Heading into Households and Crawl Spaces

Chapter One

Being Parents and Children in a Culture of Stigma and Shame

Stigma (etymology: Greek)
A mark made upon the skin by burning with a hot iron (rarely, by cutting or pricking), as a token of infamy or subjection; a brand. Also figurative.
Figurative. A mark of disgrace or infamy; a sign of severe censure or condemnation, regarded as impressed on a person or a thing; a “brand.”
—Oxford English Dictionary
A lot of attention is given in our society and in Christian congregations to considering different types of families and ways of organizing family life and to ensuring for their well-being. Ethicist Gloria Albrecht makes the case that these debates about families in church and society often assume a particular form “as an ideal in contrast to which other forms of family have been found deficient, even dysfunctional.”1 “Ideal” families are not dependent on others to ensure their own well-being or provide for the needs of all members. “Good” parents produce children who are seemingly free from problems, prevent them from living in poverty, protect them from violence, and ensure their educational success. It is also quite common in our culture for successful children to be used as evidence of good parenting. Think about the many promotional posts made by parents on social media of children winning academic awards, athletic contests, or other competitions. Assumptions made about “ideal” or “good” families rarely, if ever, incorporate serious mental illness.
Consider briefly the experiences of two mothers. Liza Long first began sharing her feelings about her son’s serious mental illness by blogging. In her memoir, The Price of Silence, she writes, “I wanted to have the perfect family. . . . I thought I could wish my child well, that if I prayed hard enough, God would make it all better.”2 Long admits that it is hard for parents to talk “about their children in part because they fall victim to self-stigmatization. They are more than willing to blame themselves, and society at large is happy to reinforce the message.”3
Another mother named Ruth participated in the interviews I conducted. Ruth’s daughter has been diagnosed with Tourette’s syndrome. Her tics involve blurting out cusswords at unpredictable times, regardless of the social setting. Ruth admits, “All kinds of things come out of her mouth, and it makes me uncomfortable. When I found out that there was medication available to mask the tics, I wanted it because it could save some social embarrassment. It is more than that,” she observes. The medications “actually allow her to manage interactions in the world in a more regular way.” At the same time, Ruth expresses a sense of guilt about wanting her daughter to take the medication, but she is concerned about whether her daughter will be accepted in different social environments. The stigma and shame associated with mental illness and neurodevelopmental disorders and the social pressure to live up to expectations to be the “good” and “ideal” parent and family or high-achieving kid lead to the concealment of many of the real issues families face on a daily basis.
Scientific investigations of public attitudes toward mental illness began in the United States in the 1940s and 1950s as part of the mental health and deinstitutionalization movement.
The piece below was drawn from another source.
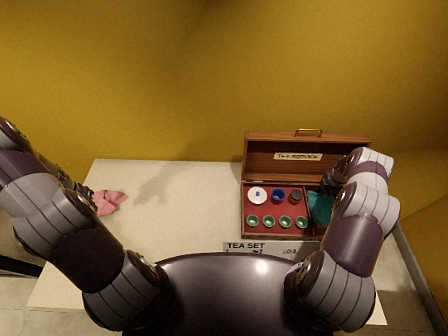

The intention of these early studies was to try to understand the stigma surrounding psychiatric disability and the significant burden placed on their families so that people with mental illness could return to their homes and communities with the support they needed when released from state hospitals. In 1950, Shirley Star, a senior study director at the National Opinion Research Center, conducted the first nationwide research regarding the public’s perception of mental illness. Star and her team conducted 3,500 interviews that incorporated vignettes describing conditions such as anxiety, schizophrenia, alcoholism, juvenile character disorder, and compulsive phobia. The research findings revealed that the public had little understanding of the enormity of the problem and exposed the “view of human nature and of human conduct deeply engrained in Western civilization.”4
In her 1955 summary of the findings, Star identified the stigma associated with mental illness: “Given this orientation, it also follows that mental illness is a very threatening fearful thing and not an idea to be entertained lightly about anyone. Emotionally, it represents to people loss of what they consider to be the distinctively human qualities of rationality and free will, and there is a kind of horror in dehumanization. As both our data and other studies make clear, mental illness is something that people want to keep as far from themselves as possible.”5 The majority of those interviewed by Star and her team looked to psychiatric and medical professionals for a cure and believed that people with serious mental illness were best treated in psychiatric hospitals.
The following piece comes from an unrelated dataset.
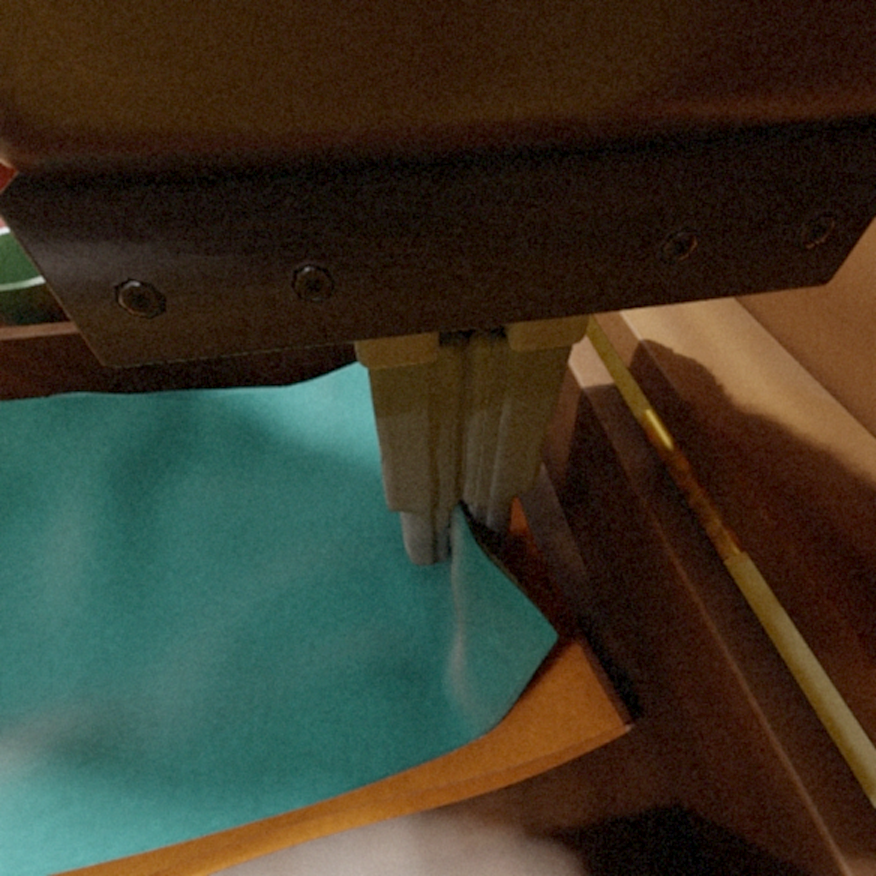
Stigma is a term derived from a Greek word that refers to a mark made by a pointed instrument or brand. In the ancient world, stigmas were visible signs of social disgrace used to highlight something unusual or bad about a person, lapses in their moral character, or their social status. Psychologist Stephen Hinshaw observes that “the very creation of a social fabric within a community emanates in part from the boundaries that separate acceptable from unacceptable attributes, traits, and behaviors—in other words in-groups from outgroups.”6 The construct of disability and the stigma associated with mental illness emerge out of a larger fabric of social relationships that can connect or separate people with physical or cognitive impairments to or from those who are considered able-bodied and able-minded. Those relationships can function to privilege some at the expense of the exclusion and disadvantage of others.
Researchers have repeatedly shown since the early studies of the 1940s and 1950s that mental illness is “the most disturbing type of disability-related condition for the general public.”7 When a person is stigmatized by a disability, groups in positions of social power create boundaries to “exclude the ‘infectiousness’ of perceived stigma.”8 For example, insane, moron, crazy, retard, feeble-minded, and lunatic were once medical terms used to diagnose intellectual and developmental disabilities and serious mental illnesses. Today, we recognize how these words represent social attitudes toward people with mental impairments and intend to distance them from their “able-minded” peers. Another contemporary example of this is the symbol used to designate “handicap” parking, which creates a visible image that associates disability with limitations of physical mobility and the use of a wheelchair. Most of these types of labels and images urge us to reduce a person with disabilities to their “broken part.”
Chapters 1 and 2 of this book explore the stigma associated with serious mental illness in the US context and share stories from the perspectives of individuals with serious mental illness and their parents and siblings. My intention in presenting these stories is to better understand the experience of stigma shared by these individuals and families and how boundaries that separate acceptable from unacceptable attributes, traits, and behaviors unravel the social fabric of care.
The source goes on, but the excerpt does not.